Women: from involvement to empowerment
Interview with Marina Dubois, Technical Advisor Community Mobilization and Inclusion at Geres.
What challenges must be met to mainstream gender in our work?
The gender approach means acknowledging that gendered differentiation of attributes, roles and powers results in discrimination in access to education, health and resources. It also means getting across the message that equality of rights and responsibilities and women’s economic and political participation have positive effects for couples, families, communities and countries. There are various stages: gender-specific diagnostics, analysis of the structural causes of inequalities, identifying the specific needs of women and men, preparing an empowerment strategy and, finally, anticipating the impacts on women and men and gender relations.
The approach is complex due to its technical nature: there is no one single response to any particular problem. It is important to develop and look through “gender lenses”, i.e. relying on contextualized information to begin a process of collective thinking about the origins of the inequalities seen and identifying the levers to remedy them. Finding allies amongst influential people within communities and highlighting the contribution and achievements of women are the keys to success.
How do we at Geres tackle these challenges on the ground where gender is a complex dimension?
Vulnerable women and their families have always been the priority beneficiaries of Geres activities. Over the years, their economic potential has been boosted through specific capacity-building activities and access to production equipment in sectors where women had a presence: the manufacture of improved stoves, agro-ecology, vegetable production and processing of farm produce.
Looking for primary contacts to ensure that women are listened to and can take part, our teams in Central Asia were able to bring in women graduates, in Mongolia and Afghanistan for example, where that sends out very strong signals.

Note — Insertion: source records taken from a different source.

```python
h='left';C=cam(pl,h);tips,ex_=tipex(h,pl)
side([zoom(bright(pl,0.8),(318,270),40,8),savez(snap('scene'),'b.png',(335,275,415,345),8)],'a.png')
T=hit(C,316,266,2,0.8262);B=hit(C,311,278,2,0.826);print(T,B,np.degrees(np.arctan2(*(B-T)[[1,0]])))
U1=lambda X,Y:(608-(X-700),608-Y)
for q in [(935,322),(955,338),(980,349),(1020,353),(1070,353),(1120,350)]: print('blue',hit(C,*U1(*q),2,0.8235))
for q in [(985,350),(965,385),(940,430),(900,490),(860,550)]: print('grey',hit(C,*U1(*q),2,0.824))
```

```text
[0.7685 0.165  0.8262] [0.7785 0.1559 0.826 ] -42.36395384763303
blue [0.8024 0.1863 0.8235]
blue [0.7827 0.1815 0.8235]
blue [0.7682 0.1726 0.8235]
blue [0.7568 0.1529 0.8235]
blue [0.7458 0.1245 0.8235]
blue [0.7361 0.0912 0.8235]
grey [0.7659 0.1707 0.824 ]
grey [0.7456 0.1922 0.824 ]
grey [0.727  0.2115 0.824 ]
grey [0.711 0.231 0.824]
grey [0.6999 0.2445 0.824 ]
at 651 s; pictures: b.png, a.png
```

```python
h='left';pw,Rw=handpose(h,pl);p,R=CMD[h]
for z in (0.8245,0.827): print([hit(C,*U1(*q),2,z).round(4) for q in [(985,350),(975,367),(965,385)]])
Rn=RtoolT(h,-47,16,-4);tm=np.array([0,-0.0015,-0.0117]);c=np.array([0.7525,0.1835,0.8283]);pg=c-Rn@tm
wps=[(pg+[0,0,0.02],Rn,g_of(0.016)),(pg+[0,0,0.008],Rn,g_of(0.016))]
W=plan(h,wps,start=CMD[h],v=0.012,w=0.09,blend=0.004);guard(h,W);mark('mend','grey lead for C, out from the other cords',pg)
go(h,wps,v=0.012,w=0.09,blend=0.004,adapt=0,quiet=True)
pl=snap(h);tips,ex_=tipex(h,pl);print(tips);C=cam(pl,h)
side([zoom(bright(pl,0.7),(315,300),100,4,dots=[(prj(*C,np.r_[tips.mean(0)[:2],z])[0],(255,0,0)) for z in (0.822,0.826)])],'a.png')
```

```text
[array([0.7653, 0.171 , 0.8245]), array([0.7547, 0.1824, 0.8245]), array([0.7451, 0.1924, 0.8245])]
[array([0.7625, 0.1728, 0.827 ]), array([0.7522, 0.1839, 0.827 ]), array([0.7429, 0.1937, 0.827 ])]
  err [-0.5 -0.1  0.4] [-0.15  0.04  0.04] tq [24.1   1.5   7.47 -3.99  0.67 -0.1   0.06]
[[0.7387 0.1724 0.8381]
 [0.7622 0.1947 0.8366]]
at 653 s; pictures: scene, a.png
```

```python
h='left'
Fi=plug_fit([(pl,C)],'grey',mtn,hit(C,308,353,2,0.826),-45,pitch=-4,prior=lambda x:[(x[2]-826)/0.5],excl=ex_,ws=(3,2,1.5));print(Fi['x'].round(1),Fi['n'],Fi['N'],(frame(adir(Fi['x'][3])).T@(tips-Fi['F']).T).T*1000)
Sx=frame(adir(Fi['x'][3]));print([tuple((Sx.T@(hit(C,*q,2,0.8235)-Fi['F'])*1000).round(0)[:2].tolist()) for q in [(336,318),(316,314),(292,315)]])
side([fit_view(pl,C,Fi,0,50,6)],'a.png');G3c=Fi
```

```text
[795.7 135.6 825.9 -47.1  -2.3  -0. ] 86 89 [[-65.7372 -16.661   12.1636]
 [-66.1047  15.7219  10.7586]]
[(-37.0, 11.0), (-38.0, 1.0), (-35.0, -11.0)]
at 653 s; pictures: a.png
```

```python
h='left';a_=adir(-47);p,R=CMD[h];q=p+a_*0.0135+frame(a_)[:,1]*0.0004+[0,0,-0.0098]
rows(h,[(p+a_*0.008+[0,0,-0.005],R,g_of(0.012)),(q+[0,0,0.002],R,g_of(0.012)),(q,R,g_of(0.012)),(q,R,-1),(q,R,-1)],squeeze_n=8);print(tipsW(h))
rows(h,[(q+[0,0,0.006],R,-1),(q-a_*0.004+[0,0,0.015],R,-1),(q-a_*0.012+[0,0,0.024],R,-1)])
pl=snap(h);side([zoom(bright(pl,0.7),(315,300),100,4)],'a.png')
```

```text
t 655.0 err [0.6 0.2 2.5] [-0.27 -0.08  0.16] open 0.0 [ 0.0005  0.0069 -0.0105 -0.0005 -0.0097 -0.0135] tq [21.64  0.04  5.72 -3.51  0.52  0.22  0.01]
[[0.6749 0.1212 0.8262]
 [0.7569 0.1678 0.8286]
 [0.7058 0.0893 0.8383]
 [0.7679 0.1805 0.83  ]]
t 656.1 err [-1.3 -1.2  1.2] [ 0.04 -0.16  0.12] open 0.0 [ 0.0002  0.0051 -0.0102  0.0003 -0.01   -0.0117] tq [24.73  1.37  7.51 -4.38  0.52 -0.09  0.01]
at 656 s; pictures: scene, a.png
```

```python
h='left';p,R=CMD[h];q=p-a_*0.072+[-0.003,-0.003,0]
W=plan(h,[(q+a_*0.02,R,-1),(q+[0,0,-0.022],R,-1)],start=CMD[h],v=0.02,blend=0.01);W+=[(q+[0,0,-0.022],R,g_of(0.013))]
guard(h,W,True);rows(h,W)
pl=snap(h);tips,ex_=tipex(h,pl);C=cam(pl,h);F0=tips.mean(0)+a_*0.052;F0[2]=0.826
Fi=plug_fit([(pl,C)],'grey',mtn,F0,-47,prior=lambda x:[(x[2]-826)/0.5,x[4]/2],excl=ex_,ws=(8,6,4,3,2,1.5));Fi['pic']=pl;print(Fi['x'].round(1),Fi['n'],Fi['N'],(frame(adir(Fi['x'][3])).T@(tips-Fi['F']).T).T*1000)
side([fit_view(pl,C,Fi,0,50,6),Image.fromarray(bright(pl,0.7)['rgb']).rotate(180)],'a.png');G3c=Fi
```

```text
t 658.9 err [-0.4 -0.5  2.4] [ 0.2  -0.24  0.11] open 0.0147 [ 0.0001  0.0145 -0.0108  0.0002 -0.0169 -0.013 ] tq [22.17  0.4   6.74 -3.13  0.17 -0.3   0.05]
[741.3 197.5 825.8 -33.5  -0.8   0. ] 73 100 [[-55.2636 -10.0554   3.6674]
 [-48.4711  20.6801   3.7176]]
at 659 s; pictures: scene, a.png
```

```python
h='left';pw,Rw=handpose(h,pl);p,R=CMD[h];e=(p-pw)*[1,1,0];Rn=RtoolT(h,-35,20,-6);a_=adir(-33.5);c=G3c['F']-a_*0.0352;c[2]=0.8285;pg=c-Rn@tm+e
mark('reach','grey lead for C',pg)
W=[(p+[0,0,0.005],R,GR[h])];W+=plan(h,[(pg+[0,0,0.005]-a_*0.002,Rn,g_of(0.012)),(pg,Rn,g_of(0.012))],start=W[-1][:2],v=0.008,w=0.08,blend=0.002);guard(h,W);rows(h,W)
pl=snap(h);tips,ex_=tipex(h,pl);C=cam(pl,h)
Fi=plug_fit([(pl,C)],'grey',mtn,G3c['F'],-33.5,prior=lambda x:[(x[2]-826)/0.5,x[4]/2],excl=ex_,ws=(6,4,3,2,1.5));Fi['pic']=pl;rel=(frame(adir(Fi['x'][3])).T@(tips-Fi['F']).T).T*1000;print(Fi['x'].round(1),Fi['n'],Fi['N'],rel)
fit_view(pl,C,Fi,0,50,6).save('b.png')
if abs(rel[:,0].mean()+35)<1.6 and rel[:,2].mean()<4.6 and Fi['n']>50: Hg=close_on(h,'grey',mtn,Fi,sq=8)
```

En 2014, nous nouIn 2014, we joined forces with Energia, an international gender and sustainable energy network, in an initial approach to mainstream ender within the Myanmar team and its flagship programme on cooking energy, one chance among others to turn the spotlight on women producers (article in English).
These days, we consider the gender approach as a strategic technical and organizational capacity which needs to be strengthened and constantly renewed in all our work and within the framework of our operational partnerships.
Economic empowerment and leadership are two key levers in promoting the energy and societal transition in the territories where we work. Geres therefore strives to analyse and encourage women’s role in the economic development of a sector or territory and bring women into decision-making processes. As part of the support offered to public authorities in producing a climate and energy plan, the teams take care to foster women’s participation in awareness and training activities and ensure that their voice is heard when decisions are taken.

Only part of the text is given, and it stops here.